He hung up. Rolled off the bed and checked his shirt. It was warm and wet. But it would be dry by morning. He hoped it wouldn’t shrink.
CHAPTER 5
Reacher woke at six. Took a long cold shower, because the room was hot. But his shirt was dry. It was as stiff as a board, and still the right size. There was no room service. He went out for breakfast. The roads were full of trucks, hauling gravel, hauling fill, mixing concrete, feeding the work zones’ appetites. He dodged them and walked south toward the waterfront. Through the gentrification frontier. He found a workingman’s diner with a basic menu. He drank coffee and ate eggs. He sat at a window and watched the street for aimless doorway lurkers or men in parked cars. Because if he had been followed the night before it was logical to assume he would be followed again. So he kept his eyes open. But he saw nobody.

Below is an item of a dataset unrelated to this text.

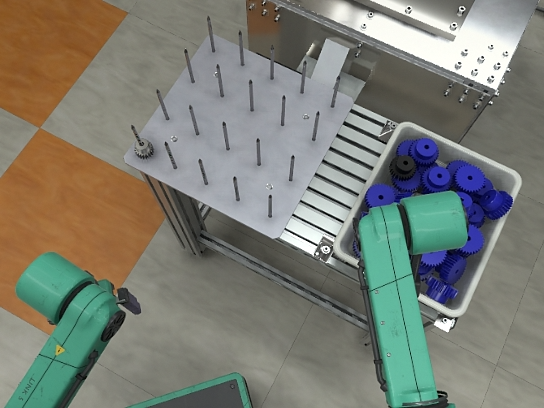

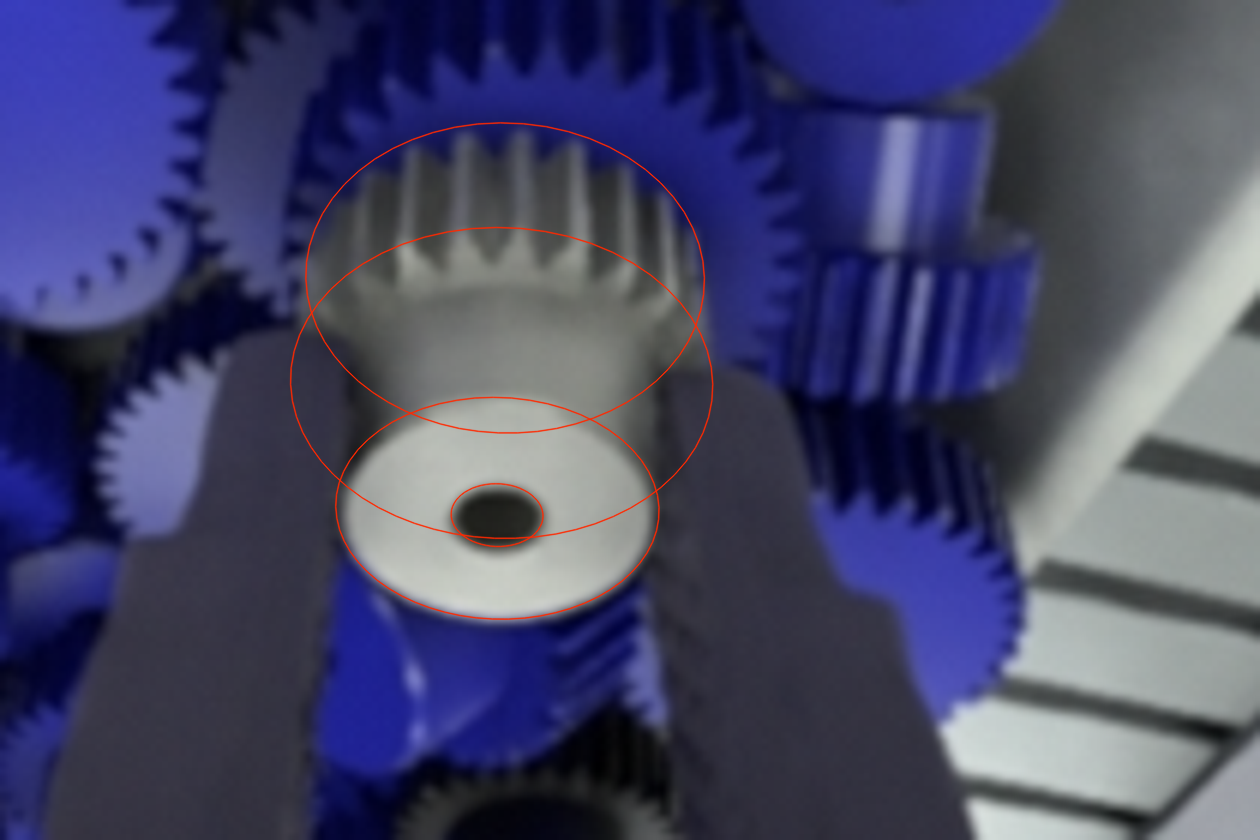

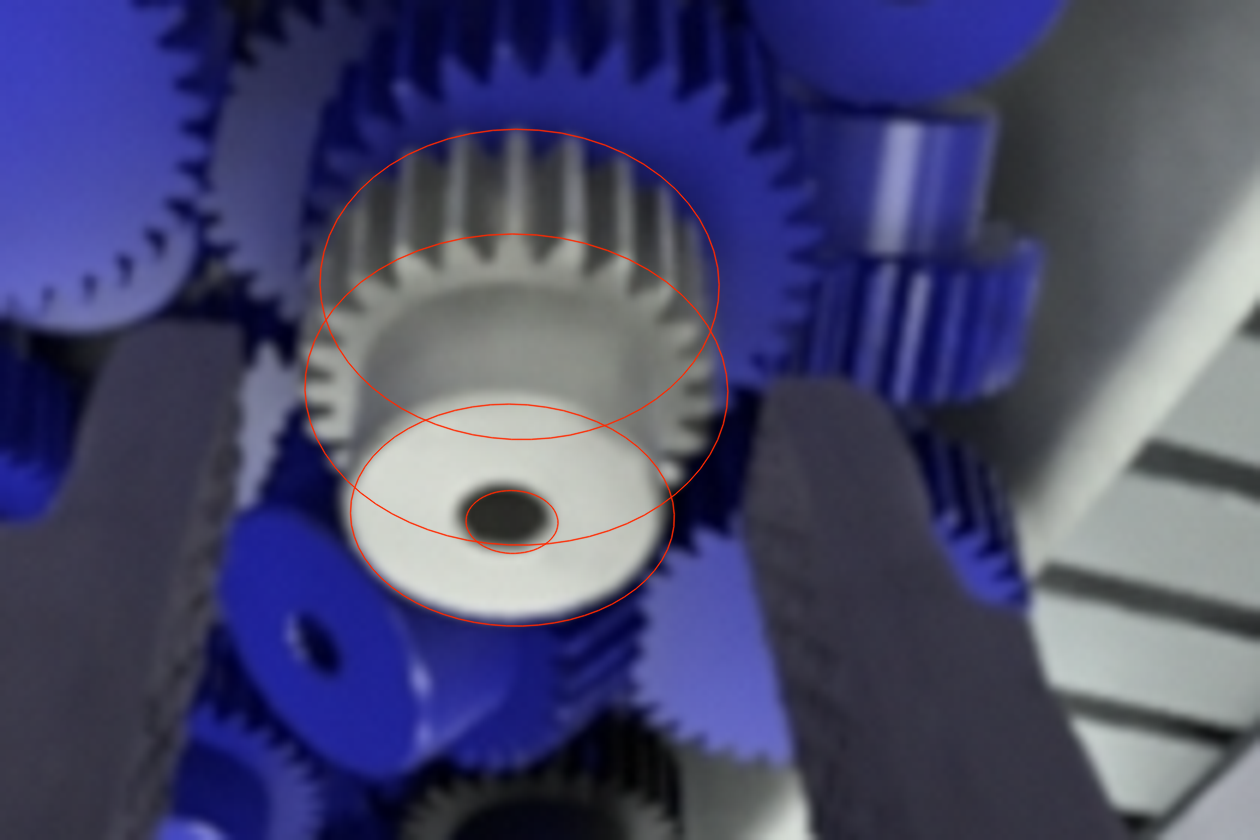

Then he walked the length of First Street, north. The sun was up on his right. He used store windows as mirrors and watched his back. Plenty of people were going his way, but none of them was following him. He guessed whoever it was would be waiting for him in the plaza, ready to confirm what he expected to see: The witness went to the lawyer’s office.
The fountain was still going. The pool was nearly half full. The tributes were still there, neatly lined up, another day older, a little more faded, a little more wilted. He figured they would be there for a week or so. Until after the last of the funerals. Then they would be removed, discreetly, maybe in the middle of the night, and the city would move on to the next thing.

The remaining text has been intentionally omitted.